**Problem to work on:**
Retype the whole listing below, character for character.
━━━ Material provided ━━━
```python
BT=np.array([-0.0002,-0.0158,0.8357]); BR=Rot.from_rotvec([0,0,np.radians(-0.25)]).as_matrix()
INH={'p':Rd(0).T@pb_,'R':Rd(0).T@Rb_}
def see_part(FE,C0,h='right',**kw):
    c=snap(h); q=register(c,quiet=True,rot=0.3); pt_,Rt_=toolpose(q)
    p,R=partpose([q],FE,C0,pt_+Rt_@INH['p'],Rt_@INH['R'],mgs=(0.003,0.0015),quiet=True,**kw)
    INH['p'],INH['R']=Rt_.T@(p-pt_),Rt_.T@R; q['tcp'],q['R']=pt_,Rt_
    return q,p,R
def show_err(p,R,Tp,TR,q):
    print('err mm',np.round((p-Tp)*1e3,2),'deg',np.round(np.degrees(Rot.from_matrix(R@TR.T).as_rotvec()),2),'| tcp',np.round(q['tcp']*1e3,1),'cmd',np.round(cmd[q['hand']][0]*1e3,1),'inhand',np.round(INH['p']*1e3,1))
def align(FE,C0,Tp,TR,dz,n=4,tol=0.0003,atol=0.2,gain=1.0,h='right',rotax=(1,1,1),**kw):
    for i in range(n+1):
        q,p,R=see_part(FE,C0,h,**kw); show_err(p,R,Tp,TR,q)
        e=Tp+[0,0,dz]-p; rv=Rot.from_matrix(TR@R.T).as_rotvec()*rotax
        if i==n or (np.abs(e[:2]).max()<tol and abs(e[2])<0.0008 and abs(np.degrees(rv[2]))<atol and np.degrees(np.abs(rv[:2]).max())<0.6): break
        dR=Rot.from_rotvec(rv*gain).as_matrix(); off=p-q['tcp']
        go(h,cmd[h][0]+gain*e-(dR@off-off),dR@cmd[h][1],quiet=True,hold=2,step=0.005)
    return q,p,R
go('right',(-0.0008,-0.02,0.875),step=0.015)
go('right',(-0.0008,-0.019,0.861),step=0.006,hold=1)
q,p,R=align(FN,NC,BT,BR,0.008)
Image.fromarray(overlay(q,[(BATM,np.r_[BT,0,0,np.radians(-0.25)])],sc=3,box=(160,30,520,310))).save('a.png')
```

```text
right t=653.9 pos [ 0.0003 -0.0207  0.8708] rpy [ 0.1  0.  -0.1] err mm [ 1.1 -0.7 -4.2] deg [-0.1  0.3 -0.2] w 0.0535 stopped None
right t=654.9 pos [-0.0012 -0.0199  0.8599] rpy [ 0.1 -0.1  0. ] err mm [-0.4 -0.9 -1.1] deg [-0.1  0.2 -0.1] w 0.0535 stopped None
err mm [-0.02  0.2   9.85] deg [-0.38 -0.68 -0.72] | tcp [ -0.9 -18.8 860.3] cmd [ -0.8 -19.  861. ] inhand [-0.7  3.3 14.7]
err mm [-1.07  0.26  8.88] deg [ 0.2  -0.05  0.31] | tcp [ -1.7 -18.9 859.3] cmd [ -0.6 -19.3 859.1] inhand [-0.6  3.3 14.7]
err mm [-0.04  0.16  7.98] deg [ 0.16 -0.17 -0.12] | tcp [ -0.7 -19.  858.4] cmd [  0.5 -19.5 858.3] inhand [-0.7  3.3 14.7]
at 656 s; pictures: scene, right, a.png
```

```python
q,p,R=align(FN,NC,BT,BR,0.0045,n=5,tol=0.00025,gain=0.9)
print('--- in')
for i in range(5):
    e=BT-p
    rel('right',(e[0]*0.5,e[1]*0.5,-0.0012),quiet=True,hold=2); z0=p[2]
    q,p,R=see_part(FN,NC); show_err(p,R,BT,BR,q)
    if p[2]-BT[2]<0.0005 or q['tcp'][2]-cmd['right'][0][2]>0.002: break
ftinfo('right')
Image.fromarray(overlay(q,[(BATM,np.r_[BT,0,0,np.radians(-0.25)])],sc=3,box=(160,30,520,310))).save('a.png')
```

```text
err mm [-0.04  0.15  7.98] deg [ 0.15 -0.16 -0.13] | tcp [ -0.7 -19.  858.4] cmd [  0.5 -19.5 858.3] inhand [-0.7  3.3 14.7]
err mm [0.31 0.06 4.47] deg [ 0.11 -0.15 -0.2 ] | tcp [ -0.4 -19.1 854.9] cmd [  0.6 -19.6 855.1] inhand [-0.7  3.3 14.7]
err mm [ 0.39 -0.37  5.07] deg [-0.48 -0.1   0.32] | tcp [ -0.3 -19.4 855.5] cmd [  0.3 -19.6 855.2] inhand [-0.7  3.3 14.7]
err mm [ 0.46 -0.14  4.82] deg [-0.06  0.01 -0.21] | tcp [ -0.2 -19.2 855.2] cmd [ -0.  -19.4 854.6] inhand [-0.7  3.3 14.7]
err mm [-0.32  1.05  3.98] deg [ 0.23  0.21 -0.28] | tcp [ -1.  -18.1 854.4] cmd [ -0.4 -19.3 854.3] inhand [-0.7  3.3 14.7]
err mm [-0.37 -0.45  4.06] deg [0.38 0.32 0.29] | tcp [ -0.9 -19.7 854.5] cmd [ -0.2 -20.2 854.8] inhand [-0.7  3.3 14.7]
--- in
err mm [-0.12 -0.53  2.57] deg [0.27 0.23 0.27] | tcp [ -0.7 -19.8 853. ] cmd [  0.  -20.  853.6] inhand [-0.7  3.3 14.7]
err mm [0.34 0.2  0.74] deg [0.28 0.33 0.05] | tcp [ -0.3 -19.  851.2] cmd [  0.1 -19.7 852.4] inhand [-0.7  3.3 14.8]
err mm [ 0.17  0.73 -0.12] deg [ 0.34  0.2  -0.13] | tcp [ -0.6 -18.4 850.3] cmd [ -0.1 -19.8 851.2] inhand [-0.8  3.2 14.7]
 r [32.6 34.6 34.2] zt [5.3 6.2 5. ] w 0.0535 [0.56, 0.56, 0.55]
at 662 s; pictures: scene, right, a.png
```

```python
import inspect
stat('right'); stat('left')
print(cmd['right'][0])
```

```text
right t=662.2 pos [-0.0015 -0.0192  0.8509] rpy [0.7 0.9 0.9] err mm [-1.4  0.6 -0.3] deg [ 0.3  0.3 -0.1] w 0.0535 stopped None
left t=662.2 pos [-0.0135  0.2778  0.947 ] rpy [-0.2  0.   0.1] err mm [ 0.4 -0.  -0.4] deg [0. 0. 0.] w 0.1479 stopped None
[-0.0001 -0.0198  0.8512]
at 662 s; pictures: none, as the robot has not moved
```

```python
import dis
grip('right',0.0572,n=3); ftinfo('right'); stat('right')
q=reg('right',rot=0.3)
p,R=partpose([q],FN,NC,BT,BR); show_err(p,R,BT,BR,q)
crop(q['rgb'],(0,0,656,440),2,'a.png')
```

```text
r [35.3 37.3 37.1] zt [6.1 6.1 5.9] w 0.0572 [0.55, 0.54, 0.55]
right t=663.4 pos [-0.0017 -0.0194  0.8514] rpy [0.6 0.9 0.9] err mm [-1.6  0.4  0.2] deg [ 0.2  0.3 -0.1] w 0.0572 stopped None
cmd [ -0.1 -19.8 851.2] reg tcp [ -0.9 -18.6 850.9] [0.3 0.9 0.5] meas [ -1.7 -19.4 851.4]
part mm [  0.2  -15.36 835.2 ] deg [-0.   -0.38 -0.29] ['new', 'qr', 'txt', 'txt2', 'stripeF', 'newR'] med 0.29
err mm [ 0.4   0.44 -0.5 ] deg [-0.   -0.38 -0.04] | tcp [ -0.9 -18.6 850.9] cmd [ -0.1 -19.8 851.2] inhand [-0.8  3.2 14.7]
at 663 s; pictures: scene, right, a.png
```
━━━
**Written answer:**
```python
BT=np.array([-0.0002,-0.0158,0.8357]); BR=Rot.from_rotvec([0,0,np.radians(-0.25)]).as_matrix()
INH={'p':Rd(0).T@pb_,'R':Rd(0).T@Rb_}
def see_part(FE,C0,h='right',**kw):
    c=snap(h); q=register(c,quiet=True,rot=0.3); pt_,Rt_=toolpose(q)
    p,R=partpose([q],FE,C0,pt_+Rt_@INH['p'],Rt_@INH['R'],mgs=(0.003,0.0015),quiet=True,**kw)
    INH['p'],INH['R']=Rt_.T@(p-pt_),Rt_.T@R; q['tcp'],q['R']=pt_,Rt_
    return q,p,R
def show_err(p,R,Tp,TR,q):
    print('err mm',np.round((p-Tp)*1e3,2),'deg',np.round(np.degrees(Rot.from_matrix(R@TR.T).as_rotvec()),2),'| tcp',np.round(q['tcp']*1e3,1),'cmd',np.round(cmd[q['hand']][0]*1e3,1),'inhand',np.round(INH['p']*1e3,1))
def align(FE,C0,Tp,TR,dz,n=4,tol=0.0003,atol=0.2,gain=1.0,h='right',rotax=(1,1,1),**kw):
    for i in range(n+1):
        q,p,R=see_part(FE,C0,h,**kw); show_err(p,R,Tp,TR,q)
        e=Tp+[0,0,dz]-p; rv=Rot.from_matrix(TR@R.T).as_rotvec()*rotax
        if i==n or (np.abs(e[:2]).max()<tol and abs(e[2])<0.0008 and abs(np.degrees(rv[2]))<atol and np.degrees(np.abs(rv[:2]).max())<0.6): break
        dR=Rot.from_rotvec(rv*gain).as_matrix(); off=p-q['tcp']
        go(h,cmd[h][0]+gain*e-(dR@off-off),dR@cmd[h][1],quiet=True,hold=2,step=0.005)
    return q,p,R
go('right',(-0.0008,-0.02,0.875),step=0.015)
go('right',(-0.0008,-0.019,0.861),step=0.006,hold=1)
q,p,R=align(FN,NC,BT,BR,0.008)
Image.fromarray(overlay(q,[(BATM,np.r_[BT,0,0,np.radians(-0.25)])],sc=3,box=(160,30,520,310))).save('a.png')
```

```text
right t=653.9 pos [ 0.0003 -0.0207  0.8708] rpy [ 0.1  0.  -0.1] err mm [ 1.1 -0.7 -4.2] deg [-0.1  0.3 -0.2] w 0.0535 stopped None
right t=654.9 pos [-0.0012 -0.0199  0.8599] rpy [ 0.1 -0.1  0. ] err mm [-0.4 -0.9 -1.1] deg [-0.1  0.2 -0.1] w 0.0535 stopped None
err mm [-0.02  0.2   9.85] deg [-0.38 -0.68 -0.72] | tcp [ -0.9 -18.8 860.3] cmd [ -0.8 -19.  861. ] inhand [-0.7  3.3 14.7]
err mm [-1.07  0.26  8.88] deg [ 0.2  -0.05  0.31] | tcp [ -1.7 -18.9 859.3] cmd [ -0.6 -19.3 859.1] inhand [-0.6  3.3 14.7]
err mm [-0.04  0.16  7.98] deg [ 0.16 -0.17 -0.12] | tcp [ -0.7 -19.  858.4] cmd [  0.5 -19.5 858.3] inhand [-0.7  3.3 14.7]
at 656 s; pictures: scene, right, a.png
```

```python
q,p,R=align(FN,NC,BT,BR,0.0045,n=5,tol=0.00025,gain=0.9)
print('--- in')
for i in range(5):
    e=BT-p
    rel('right',(e[0]*0.5,e[1]*0.5,-0.0012),quiet=True,hold=2); z0=p[2]
    q,p,R=see_part(FN,NC); show_err(p,R,BT,BR,q)
    if p[2]-BT[2]<0.0005 or q['tcp'][2]-cmd['right'][0][2]>0.002: break
ftinfo('right')
Image.fromarray(overlay(q,[(BATM,np.r_[BT,0,0,np.radians(-0.25)])],sc=3,box=(160,30,520,310))).save('a.png')
```

```text
err mm [-0.04  0.15  7.98] deg [ 0.15 -0.16 -0.13] | tcp [ -0.7 -19.  858.4] cmd [  0.5 -19.5 858.3] inhand [-0.7  3.3 14.7]
err mm [0.31 0.06 4.47] deg [ 0.11 -0.15 -0.2 ] | tcp [ -0.4 -19.1 854.9] cmd [  0.6 -19.6 855.1] inhand [-0.7  3.3 14.7]
err mm [ 0.39 -0.37  5.07] deg [-0.48 -0.1   0.32] | tcp [ -0.3 -19.4 855.5] cmd [  0.3 -19.6 855.2] inhand [-0.7  3.3 14.7]
err mm [ 0.46 -0.14  4.82] deg [-0.06  0.01 -0.21] | tcp [ -0.2 -19.2 855.2] cmd [ -0.  -19.4 854.6] inhand [-0.7  3.3 14.7]
err mm [-0.32  1.05  3.98] deg [ 0.23  0.21 -0.28] | tcp [ -1.  -18.1 854.4] cmd [ -0.4 -19.3 854.3] inhand [-0.7  3.3 14.7]
err mm [-0.37 -0.45  4.06] deg [0.38 0.32 0.29] | tcp [ -0.9 -19.7 854.5] cmd [ -0.2 -20.2 854.8] inhand [-0.7  3.3 14.7]
--- in
err mm [-0.12 -0.53  2.57] deg [0.27 0.23 0.27] | tcp [ -0.7 -19.8 853. ] cmd [  0.  -20.  853.6] inhand [-0.7  3.3 14.7]
err mm [0.34 0.2  0.74] deg [0.28 0.33 0.05] | tcp [ -0.3 -19.  851.2] cmd [  0.1 -19.7 852.4] inhand [-0.7  3.3 14.8]
err mm [ 0.17  0.73 -0.12] deg [ 0.34  0.2  -0.13] | tcp [ -0.6 -18.4 850.3] cmd [ -0.1 -19.8 851.2] inhand [-0.8  3.2 14.7]
 r [32.6 34.6 34.2] zt [5.3 6.2 5. ] w 0.0535 [0.56, 0.56, 0.55]
at 662 s; pictures: scene, right, a.png
```

```python
import inspect
stat('right'); stat('left')
print(cmd['right'][0])
```

```text
right t=662.2 pos [-0.0015 -0.0192  0.8509] rpy [0.7 0.9 0.9] err mm [-1.4  0.6 -0.3] deg [ 0.3  0.3 -0.1] w 0.0535 stopped None
left t=662.2 pos [-0.0135  0.2778  0.947 ] rpy [-0.2  0.   0.1] err mm [ 0.4 -0.  -0.4] deg [0. 0. 0.] w 0.1479 stopped None
[-0.0001 -0.0198  0.8512]
at 662 s; pictures: none, as the robot has not moved
```

```python
import dis
grip('right',0.0572,n=3); ftinfo('right'); stat('right')
q=reg('right',rot=0.3)
p,R=partpose([q],FN,NC,BT,BR); show_err(p,R,BT,BR,q)
crop(q['rgb'],(0,0,656,440),2,'a.png')
```

```text
r [35.3 37.3 37.1] zt [6.1 6.1 5.9] w 0.0572 [0.55, 0.54, 0.55]
right t=663.4 pos [-0.0017 -0.0194  0.8514] rpy [0.6 0.9 0.9] err mm [-1.6  0.4  0.2] deg [ 0.2  0.3 -0.1] w 0.0572 stopped None
cmd [ -0.1 -19.8 851.2] reg tcp [ -0.9 -18.6 850.9] [0.3 0.9 0.5] meas [ -1.7 -19.4 851.4]
part mm [  0.2  -15.36 835.2 ] deg [-0.   -0.38 -0.29] ['new', 'qr', 'txt', 'txt2', 'stripeF', 'newR'] med 0.29
err mm [ 0.4   0.44 -0.5 ] deg [-0.   -0.38 -0.04] | tcp [ -0.9 -18.6 850.9] cmd [ -0.1 -19.8 851.2] inhand [-0.8  3.2 14.7]
at 663 s; pictures: scene, right, a.png
```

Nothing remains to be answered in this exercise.